我跟着尼摩船长穿过走廊,来到了船的中心部位。我看到在两道隔板之间有一个井状的开口,顺着内壁有一架铁梯直通上端。尼摩船长告诉我说:“它可以通到一只轻快不易沉没的小艇上去,我们可以在那里钓鱼和游览。然后我打开小艇的盖板,扯起风帆,划起桨来,这样我就可以在海上漫游了。”

“但您怎样回到大船上呢?”

“阿隆纳斯先生,不是我回去,而是‘鹦鹉螺号’要回到我的身边来。”

“它听您的吩咐?”

“它听我的吩咐。一根电线把我跟它联系在一起。我只要打个电报就行了。”

“的确,”我说,“没有比这更方便的了!”

尼摩船长领着我继续参观。厨房同样用电来烹调。炉子下面接着电线,电阻丝上方是导热均匀的金属片。使各处的温度分配非常均匀,用电把蒸馏器加热产生清洁的饮用水。厨房的隔壁是一个干净舒适的浴室,水龙头内水的温度可以任意调节。

与厨房相连的是船员工作室,它有5米长。工作室与机房间用第四道防水板隔开。整个机房长约20米,灯光明亮。里面顺理成章地分成了两部分,一部分用以生产电力,另一部分则是利用电力的机器。我饶有兴趣地观察着这些奇妙的装置。

“请看。”尼摩船长说,“利用产生电的原理,虽然装置简易,但电力强大,电传到那边,使巨大的电磁铁驱动那些杠杆和齿轮,使螺旋桨转动,船就开始行驶了。”

“那船的最大航速能达多少呢?”

“大概每小时50海里吧。”

但这又有一个令人费解的难题,电是如何产生这么大的能量的呢?这种巨大的能量又从何而来呢?它是来自于一种新型的变压器产生的高压电呢,还是利用一种能无限加强转动的特殊结构产生的呢?

“船长,能告诉我一些关于驾驶方面的问题吗?”

“这很简单,教授,当它在水平方向行驶时,只需连通的舵就能做到。在船尾还有一个宽大的副舵,用一个滑轮操纵。当要使它在水中上升、下降时,利用装在船两侧标线中央的两个纵斜机板,它们能任意调节其位置,在船内部用动力强大的杠杆来操纵它们。当船水平行驶时,机板与船身平行,当机板的位置倾斜时,船就会在螺旋桨作用下,沿着这个角向上浮或向下降,另外,如果我想升得快些,我就加大螺旋桨的转速,能使‘鹦鹉螺号’在水的压力下直线上升。”
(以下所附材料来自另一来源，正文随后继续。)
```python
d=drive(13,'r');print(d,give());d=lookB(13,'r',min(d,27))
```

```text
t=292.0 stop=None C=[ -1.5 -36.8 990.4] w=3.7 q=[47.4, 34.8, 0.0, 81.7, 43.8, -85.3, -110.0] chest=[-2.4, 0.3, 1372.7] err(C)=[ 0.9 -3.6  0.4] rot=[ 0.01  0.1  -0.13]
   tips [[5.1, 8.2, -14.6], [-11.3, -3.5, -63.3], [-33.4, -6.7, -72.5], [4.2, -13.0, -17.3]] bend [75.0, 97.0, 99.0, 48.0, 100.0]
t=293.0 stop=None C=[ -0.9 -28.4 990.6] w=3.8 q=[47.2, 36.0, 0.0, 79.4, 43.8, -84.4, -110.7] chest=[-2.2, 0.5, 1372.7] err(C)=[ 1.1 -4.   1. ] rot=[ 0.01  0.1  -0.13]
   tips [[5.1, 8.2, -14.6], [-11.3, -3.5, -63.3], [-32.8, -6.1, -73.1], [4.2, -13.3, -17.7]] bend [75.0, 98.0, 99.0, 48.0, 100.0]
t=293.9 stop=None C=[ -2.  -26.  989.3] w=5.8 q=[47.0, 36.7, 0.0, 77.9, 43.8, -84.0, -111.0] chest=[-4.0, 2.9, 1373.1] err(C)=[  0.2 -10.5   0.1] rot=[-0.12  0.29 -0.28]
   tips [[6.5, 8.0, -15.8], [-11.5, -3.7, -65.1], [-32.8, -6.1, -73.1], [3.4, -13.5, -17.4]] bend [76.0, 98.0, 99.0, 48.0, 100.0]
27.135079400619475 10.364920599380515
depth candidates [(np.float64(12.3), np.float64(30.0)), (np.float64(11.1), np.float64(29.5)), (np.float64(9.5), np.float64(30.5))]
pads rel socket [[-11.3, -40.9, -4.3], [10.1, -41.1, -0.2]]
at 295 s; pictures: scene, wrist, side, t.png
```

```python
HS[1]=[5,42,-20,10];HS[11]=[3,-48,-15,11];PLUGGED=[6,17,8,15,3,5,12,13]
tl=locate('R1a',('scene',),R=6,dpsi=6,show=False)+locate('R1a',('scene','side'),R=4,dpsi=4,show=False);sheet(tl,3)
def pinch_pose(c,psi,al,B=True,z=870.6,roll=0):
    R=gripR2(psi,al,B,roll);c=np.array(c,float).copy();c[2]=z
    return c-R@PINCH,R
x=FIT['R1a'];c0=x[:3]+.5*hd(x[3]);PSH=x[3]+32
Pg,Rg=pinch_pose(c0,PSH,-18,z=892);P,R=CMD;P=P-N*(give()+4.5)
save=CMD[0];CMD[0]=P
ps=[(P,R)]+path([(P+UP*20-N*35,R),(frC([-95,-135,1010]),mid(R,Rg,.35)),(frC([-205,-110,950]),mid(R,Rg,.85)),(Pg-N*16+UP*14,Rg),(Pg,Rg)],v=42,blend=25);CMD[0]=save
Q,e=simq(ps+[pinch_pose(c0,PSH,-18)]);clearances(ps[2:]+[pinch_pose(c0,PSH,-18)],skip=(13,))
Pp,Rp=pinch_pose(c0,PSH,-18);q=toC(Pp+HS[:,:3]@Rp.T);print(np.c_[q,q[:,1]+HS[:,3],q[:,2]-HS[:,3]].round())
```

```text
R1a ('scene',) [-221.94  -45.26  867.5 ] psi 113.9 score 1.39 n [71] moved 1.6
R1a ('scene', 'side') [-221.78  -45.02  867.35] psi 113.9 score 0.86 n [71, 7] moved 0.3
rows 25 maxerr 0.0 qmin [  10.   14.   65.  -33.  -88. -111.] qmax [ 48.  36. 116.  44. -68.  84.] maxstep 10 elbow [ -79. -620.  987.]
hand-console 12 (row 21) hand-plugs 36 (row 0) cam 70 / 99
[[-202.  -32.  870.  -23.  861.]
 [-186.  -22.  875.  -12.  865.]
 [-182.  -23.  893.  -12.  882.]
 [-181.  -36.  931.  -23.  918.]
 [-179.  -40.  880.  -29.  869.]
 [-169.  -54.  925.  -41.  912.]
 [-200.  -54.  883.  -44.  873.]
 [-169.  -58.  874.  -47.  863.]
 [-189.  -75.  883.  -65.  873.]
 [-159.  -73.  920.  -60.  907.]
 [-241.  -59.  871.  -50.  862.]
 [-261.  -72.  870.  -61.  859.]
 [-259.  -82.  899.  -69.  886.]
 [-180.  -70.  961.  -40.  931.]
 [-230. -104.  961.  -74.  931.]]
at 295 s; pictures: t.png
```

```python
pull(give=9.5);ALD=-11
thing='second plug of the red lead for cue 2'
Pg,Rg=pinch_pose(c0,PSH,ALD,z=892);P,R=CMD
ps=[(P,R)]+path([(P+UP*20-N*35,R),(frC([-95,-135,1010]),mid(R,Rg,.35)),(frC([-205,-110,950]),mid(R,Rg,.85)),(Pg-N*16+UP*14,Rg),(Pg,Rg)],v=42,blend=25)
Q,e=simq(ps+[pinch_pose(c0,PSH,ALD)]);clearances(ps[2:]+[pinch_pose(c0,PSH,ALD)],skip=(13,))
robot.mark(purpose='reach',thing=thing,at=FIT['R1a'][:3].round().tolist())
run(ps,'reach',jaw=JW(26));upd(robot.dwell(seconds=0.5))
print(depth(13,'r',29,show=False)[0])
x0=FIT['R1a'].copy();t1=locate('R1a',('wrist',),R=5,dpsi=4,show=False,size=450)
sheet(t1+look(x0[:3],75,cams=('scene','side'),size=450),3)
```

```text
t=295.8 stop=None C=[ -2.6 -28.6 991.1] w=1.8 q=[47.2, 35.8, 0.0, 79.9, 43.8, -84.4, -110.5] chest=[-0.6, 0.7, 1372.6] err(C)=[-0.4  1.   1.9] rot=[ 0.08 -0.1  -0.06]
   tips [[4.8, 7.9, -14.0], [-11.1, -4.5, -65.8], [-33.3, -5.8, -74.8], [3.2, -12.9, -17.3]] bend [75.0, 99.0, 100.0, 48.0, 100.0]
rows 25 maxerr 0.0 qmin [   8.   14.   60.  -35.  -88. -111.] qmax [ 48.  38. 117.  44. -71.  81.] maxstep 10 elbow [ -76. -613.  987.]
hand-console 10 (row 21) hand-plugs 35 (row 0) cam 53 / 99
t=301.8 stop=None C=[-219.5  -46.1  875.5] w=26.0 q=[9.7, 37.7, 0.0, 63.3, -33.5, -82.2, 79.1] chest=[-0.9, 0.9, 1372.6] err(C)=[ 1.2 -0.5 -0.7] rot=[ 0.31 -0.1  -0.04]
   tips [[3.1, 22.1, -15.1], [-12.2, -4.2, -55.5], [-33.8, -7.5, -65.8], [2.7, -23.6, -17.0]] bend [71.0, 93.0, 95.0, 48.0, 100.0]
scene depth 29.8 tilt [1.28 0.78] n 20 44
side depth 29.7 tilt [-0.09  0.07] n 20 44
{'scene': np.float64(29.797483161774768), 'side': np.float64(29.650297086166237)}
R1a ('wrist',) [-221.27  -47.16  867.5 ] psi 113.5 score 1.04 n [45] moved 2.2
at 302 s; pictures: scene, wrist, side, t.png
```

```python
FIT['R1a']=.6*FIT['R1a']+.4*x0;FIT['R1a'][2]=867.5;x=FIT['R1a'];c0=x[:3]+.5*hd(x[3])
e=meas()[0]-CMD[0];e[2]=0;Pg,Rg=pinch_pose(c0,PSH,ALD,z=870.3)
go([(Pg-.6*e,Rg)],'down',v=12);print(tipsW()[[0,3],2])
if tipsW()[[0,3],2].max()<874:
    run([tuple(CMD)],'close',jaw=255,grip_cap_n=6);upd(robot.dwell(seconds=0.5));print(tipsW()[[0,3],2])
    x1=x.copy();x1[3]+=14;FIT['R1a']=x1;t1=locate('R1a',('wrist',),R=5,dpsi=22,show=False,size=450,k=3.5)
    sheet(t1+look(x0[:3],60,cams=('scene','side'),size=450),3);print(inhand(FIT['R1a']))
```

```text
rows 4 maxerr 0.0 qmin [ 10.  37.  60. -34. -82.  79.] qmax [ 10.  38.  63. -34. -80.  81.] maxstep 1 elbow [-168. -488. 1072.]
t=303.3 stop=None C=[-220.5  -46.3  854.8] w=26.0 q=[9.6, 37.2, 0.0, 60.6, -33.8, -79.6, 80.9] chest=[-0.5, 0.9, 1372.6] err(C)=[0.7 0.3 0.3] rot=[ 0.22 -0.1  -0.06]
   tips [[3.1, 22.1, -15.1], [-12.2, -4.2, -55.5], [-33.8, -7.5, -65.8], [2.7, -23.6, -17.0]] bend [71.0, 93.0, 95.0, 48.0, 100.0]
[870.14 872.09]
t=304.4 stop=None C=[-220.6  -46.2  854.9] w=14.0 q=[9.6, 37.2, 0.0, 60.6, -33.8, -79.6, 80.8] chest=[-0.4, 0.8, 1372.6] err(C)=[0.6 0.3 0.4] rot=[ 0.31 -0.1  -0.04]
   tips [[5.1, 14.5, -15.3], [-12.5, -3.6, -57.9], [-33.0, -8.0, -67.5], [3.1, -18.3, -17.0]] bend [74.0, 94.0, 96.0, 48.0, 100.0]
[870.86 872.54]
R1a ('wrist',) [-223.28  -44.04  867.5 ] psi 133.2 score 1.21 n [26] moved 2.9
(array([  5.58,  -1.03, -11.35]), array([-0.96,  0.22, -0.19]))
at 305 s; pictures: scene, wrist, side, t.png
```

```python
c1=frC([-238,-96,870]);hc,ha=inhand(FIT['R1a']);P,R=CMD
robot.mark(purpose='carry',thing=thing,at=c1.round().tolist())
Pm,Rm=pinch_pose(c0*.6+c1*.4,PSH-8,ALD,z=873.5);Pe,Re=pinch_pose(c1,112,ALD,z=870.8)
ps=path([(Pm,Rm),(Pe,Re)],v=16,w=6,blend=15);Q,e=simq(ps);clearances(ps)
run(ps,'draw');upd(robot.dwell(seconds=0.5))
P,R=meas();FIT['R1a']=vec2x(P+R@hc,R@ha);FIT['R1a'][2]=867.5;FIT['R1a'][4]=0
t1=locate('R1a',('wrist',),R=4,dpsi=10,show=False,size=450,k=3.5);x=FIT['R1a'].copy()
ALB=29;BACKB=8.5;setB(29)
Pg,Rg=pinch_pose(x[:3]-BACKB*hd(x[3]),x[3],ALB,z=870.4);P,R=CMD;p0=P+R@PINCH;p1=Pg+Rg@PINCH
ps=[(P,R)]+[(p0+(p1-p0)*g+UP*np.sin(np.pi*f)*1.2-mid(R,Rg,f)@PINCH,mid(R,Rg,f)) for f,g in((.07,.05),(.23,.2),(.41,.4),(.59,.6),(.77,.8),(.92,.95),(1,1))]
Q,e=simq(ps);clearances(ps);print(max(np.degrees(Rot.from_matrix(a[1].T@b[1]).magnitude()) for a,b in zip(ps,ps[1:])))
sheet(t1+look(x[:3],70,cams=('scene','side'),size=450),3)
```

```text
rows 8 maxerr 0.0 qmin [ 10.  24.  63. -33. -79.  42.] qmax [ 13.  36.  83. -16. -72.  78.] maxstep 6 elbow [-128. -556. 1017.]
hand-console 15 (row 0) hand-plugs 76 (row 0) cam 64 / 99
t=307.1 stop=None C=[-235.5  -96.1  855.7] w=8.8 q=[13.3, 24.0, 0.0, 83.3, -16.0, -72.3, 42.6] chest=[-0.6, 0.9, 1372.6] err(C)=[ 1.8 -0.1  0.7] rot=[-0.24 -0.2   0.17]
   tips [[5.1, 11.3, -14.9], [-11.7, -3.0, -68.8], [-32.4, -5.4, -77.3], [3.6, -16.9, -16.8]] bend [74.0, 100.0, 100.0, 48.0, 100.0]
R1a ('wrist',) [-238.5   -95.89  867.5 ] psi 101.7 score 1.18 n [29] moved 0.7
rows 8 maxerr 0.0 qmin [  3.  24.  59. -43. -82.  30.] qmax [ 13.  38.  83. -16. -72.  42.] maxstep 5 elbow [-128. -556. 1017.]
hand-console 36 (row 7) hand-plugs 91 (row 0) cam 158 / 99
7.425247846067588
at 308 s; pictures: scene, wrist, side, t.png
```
“太妙了!”我叹道,“不过,舵手在水下如何能看到你发号施令呢?”

“舵手在船顶部的一个特殊舵舱里,船舵上装有各种凹凸玻璃,能让他像站在镜前一样看清航路。”

“但我想知道在黑暗的海底,怎么能……”

“在舵手的船舵后面,有一个强光探照灯,可以照亮周围0.8千米的水域。”

“啊!了不起!真是了不起!船长。现在,我终于明白,那所谓的独角鲸发出的鳞光是怎么一回事了,可它曾使学者们确实感到极度困惑啊!对了,顺便一问,那引起极大反响的‘鹦鹉螺号’同‘斯戈蒂亚号’两艘船只的相撞事件,是一次偶然的结果吗?”

“先生,那完全是出乎意外,我那时正在水面下2米航行,所以发生了冲撞。可是我也看到‘斯戈蒂亚号’并没有受到很大的损失。”

“先生,是的,没有受到重大损失。但跟‘林肯号’的相碰呢?”

“教授,关于这事,我对于美国海军部的这艘勇敢的、最好的战舰觉得有些抱歉,不过这是人家来攻击我,我不得不自卫!但我也只做到使这艘战舰不能伤害我,它可以到最近的海港修理好所受到的损伤,而这并不很困难。”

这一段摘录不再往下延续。